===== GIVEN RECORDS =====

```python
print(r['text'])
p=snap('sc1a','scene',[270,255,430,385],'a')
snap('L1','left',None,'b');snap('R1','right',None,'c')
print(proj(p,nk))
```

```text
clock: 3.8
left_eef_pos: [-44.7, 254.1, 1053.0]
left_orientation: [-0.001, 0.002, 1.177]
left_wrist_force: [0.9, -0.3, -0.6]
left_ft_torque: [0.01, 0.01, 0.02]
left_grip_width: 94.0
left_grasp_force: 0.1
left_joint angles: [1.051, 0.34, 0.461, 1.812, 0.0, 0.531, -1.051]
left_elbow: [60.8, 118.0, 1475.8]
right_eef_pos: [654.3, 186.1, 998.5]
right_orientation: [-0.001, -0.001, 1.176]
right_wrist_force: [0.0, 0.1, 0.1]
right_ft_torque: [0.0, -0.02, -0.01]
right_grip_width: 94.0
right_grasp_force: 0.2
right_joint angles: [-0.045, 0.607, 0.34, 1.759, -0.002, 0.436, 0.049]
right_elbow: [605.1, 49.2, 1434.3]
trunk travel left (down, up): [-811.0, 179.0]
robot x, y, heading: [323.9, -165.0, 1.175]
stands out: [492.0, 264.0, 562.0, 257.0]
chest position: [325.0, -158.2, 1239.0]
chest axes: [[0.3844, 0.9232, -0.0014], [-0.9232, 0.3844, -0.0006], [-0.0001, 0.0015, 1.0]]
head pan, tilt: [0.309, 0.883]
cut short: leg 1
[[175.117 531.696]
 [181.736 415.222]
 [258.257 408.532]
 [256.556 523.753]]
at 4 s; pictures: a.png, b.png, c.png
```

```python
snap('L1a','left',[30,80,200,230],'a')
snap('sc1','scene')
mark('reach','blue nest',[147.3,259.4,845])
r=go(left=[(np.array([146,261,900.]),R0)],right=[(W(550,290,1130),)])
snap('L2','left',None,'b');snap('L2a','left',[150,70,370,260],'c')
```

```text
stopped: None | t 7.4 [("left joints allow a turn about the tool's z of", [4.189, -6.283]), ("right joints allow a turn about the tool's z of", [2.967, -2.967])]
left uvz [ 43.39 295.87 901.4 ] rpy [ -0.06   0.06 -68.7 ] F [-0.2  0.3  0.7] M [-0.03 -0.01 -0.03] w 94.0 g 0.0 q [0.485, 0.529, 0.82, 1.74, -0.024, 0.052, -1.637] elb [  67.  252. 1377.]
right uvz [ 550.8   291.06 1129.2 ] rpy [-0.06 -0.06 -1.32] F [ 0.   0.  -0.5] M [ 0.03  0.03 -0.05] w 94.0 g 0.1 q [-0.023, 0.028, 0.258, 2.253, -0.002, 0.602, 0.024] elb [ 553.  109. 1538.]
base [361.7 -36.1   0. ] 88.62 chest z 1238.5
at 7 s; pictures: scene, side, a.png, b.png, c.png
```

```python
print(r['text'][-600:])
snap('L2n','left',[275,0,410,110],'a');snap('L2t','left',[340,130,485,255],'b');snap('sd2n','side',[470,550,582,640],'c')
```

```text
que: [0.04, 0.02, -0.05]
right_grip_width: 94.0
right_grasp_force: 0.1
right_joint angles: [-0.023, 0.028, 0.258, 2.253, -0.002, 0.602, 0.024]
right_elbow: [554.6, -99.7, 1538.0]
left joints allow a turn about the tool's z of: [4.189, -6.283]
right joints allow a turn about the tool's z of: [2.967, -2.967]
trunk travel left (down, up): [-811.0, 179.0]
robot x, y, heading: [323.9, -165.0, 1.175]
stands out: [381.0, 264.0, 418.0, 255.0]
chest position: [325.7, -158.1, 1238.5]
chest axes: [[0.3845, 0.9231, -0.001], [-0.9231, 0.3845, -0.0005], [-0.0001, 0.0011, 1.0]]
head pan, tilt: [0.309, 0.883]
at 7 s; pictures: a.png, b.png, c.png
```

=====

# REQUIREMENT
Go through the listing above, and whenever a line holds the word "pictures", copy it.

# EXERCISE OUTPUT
at 4 s; pictures: a.png, b.png, c.png
at 7 s; pictures: scene, side, a.png, b.png, c.png
at 7 s; pictures: a.png, b.png, c.png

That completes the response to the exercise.